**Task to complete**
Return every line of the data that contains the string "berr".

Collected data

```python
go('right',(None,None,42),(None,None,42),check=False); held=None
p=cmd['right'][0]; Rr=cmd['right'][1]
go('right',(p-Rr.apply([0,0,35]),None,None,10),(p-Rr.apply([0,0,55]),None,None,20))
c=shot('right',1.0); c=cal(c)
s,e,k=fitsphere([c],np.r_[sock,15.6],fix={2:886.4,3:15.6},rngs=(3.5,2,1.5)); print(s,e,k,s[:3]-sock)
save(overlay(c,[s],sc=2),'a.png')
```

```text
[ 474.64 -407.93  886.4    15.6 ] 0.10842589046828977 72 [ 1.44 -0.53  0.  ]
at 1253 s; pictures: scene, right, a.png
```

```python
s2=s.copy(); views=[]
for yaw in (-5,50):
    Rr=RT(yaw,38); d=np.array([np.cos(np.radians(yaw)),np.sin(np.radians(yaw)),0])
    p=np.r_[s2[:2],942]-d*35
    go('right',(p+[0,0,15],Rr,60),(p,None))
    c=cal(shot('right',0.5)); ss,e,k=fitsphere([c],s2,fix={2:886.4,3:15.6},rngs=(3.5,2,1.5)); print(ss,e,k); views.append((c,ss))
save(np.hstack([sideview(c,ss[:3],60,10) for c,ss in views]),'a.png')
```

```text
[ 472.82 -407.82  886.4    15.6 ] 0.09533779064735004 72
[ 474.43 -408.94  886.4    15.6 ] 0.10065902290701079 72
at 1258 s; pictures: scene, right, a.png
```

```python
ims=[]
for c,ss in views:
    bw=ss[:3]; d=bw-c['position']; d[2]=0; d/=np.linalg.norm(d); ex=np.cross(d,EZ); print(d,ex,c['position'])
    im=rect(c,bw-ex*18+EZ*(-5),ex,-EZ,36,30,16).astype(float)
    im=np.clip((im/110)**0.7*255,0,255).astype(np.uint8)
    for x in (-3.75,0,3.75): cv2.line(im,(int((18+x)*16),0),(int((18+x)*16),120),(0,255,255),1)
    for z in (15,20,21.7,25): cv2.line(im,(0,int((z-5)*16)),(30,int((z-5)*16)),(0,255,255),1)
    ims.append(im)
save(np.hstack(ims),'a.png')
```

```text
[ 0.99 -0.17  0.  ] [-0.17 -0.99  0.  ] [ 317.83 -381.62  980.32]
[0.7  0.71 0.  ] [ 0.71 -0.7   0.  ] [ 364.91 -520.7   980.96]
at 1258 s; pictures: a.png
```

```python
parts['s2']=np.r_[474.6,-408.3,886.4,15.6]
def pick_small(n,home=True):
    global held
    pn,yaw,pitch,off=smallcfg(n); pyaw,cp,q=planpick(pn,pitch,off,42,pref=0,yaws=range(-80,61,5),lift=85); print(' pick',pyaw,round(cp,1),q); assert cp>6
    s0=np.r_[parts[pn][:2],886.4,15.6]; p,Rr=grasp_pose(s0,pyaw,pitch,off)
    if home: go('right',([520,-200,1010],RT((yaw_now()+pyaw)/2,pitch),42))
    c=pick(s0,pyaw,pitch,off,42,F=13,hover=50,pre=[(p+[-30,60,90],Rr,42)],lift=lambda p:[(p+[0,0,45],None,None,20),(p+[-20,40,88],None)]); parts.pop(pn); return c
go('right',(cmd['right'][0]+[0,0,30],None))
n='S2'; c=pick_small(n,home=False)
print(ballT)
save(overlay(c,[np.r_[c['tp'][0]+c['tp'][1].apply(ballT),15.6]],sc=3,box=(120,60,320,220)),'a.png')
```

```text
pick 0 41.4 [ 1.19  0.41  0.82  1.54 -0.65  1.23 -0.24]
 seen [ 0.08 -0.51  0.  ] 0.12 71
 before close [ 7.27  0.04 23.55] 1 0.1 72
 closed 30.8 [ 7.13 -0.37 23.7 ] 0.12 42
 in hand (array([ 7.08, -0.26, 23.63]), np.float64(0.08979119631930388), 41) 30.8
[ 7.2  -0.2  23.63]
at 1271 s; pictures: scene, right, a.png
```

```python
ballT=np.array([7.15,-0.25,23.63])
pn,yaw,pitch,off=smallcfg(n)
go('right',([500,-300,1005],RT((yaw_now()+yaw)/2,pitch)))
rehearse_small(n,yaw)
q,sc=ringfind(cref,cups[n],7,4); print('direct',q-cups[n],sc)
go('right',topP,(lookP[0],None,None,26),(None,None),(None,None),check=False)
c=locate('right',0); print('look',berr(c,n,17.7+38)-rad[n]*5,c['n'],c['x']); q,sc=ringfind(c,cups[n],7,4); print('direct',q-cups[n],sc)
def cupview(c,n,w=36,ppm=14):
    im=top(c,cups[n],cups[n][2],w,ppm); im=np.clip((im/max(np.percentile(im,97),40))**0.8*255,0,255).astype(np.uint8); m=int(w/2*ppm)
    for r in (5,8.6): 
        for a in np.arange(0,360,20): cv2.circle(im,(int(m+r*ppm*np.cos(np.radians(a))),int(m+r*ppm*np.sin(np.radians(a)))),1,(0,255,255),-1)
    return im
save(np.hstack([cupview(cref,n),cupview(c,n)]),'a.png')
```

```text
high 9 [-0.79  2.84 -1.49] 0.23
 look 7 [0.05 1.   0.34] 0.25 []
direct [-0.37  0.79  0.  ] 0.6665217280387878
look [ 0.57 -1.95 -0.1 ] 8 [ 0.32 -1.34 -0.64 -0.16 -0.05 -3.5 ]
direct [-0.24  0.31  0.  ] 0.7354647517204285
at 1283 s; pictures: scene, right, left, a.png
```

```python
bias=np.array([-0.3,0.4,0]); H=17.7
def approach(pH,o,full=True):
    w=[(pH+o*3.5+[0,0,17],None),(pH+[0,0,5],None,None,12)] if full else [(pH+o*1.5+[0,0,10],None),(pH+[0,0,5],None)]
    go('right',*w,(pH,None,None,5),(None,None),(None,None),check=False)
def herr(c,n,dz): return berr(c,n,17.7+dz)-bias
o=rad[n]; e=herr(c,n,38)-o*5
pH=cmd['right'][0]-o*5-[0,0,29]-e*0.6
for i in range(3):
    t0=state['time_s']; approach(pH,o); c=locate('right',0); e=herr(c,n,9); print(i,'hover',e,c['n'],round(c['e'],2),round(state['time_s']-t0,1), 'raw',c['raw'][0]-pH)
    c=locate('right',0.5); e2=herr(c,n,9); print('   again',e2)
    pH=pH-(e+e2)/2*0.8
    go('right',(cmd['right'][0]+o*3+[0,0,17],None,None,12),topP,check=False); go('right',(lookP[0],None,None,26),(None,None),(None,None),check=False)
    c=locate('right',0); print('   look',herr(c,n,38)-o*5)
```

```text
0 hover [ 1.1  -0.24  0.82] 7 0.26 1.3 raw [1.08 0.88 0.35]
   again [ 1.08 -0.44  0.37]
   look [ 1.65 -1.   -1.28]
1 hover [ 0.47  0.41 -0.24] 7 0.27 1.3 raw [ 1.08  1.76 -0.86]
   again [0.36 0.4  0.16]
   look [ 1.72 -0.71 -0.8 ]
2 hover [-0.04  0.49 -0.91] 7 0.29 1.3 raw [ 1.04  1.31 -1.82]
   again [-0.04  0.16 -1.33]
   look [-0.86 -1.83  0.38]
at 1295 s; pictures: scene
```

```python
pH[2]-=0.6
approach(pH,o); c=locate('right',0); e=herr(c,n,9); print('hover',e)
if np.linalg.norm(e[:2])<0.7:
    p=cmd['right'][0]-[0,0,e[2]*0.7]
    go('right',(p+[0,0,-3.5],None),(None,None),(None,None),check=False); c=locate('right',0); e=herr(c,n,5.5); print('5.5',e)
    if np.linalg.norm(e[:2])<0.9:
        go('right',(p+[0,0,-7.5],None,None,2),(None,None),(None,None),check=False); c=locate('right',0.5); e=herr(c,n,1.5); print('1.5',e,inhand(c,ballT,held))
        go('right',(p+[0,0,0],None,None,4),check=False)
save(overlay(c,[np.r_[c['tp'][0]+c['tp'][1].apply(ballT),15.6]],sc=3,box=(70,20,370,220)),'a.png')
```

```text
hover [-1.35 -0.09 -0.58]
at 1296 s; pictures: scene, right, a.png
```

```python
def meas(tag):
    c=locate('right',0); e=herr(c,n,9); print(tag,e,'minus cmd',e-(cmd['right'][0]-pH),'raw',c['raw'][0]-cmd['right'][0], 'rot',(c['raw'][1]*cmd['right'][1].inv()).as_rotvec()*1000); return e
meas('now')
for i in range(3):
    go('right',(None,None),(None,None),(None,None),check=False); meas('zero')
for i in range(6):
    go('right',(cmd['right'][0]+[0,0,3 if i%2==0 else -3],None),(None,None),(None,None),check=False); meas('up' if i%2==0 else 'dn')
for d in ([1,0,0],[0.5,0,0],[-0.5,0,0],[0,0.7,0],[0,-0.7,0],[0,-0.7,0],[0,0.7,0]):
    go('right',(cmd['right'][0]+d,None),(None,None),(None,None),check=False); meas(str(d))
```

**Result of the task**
c=locate('right',0); print('look',berr(c,n,17.7+38)-rad[n]*5,c['n'],c['x']); q,sc=ringfind(c,cups[n],7,4); print('direct',q-cups[n],sc)
def herr(c,n,dz): return berr(c,n,17.7+dz)-bias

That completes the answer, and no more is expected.